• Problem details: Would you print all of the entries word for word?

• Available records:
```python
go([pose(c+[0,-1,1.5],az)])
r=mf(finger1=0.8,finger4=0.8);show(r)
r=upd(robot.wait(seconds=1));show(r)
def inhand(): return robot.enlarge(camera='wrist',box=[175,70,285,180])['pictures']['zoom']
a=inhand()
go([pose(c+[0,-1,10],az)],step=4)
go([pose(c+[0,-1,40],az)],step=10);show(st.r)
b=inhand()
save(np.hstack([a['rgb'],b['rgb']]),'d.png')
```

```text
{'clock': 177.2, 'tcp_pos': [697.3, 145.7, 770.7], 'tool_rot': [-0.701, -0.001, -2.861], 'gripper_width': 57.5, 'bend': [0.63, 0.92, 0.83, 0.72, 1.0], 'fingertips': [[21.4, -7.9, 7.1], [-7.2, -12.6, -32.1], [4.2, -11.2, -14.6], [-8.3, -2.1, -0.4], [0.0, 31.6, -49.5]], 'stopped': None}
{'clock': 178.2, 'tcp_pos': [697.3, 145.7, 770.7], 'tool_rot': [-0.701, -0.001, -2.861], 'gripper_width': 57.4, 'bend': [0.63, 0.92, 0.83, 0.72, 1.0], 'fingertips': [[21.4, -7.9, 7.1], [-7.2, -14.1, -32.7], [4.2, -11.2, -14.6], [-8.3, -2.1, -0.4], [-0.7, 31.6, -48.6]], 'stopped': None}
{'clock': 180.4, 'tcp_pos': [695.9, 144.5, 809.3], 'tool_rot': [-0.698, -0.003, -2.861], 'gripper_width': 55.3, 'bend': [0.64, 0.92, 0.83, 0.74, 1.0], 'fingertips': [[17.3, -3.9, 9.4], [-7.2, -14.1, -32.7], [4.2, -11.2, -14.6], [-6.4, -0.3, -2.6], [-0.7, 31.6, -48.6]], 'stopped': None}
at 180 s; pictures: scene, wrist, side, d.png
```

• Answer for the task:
```python
go([pose(c+[0,-1,1.5],az)])
r=mf(finger1=0.8,finger4=0.8);show(r)
r=upd(robot.wait(seconds=1));show(r)
def inhand(): return robot.enlarge(camera='wrist',box=[175,70,285,180])['pictures']['zoom']
a=inhand()
go([pose(c+[0,-1,10],az)],step=4)
go([pose(c+[0,-1,40],az)],step=10);show(st.r)
b=inhand()
save(np.hstack([a['rgb'],b['rgb']]),'d.png')
```

```text
{'clock': 177.2, 'tcp_pos': [697.3, 145.7, 770.7], 'tool_rot': [-0.701, -0.001, -2.861], 'gripper_width': 57.5, 'bend': [0.63, 0.92, 0.83, 0.72, 1.0], 'fingertips': [[21.4, -7.9, 7.1], [-7.2, -12.6, -32.1], [4.2, -11.2, -14.6], [-8.3, -2.1, -0.4], [0.0, 31.6, -49.5]], 'stopped': None}
{'clock': 178.2, 'tcp_pos': [697.3, 145.7, 770.7], 'tool_rot': [-0.701, -0.001, -2.861], 'gripper_width': 57.4, 'bend': [0.63, 0.92, 0.83, 0.72, 1.0], 'fingertips': [[21.4, -7.9, 7.1], [-7.2, -14.1, -32.7], [4.2, -11.2, -14.6], [-8.3, -2.1, -0.4], [-0.7, 31.6, -48.6]], 'stopped': None}
{'clock': 180.4, 'tcp_pos': [695.9, 144.5, 809.3], 'tool_rot': [-0.698, -0.003, -2.861], 'gripper_width': 55.3, 'bend': [0.64, 0.92, 0.83, 0.74, 1.0], 'fingertips': [[17.3, -3.9, 9.4], [-7.2, -14.1, -32.7], [4.2, -11.2, -14.6], [-6.4, -0.3, -2.6], [-0.7, 31.6, -48.6]], 'stopped': None}
at 180 s; pictures: scene, wrist, side, d.png
```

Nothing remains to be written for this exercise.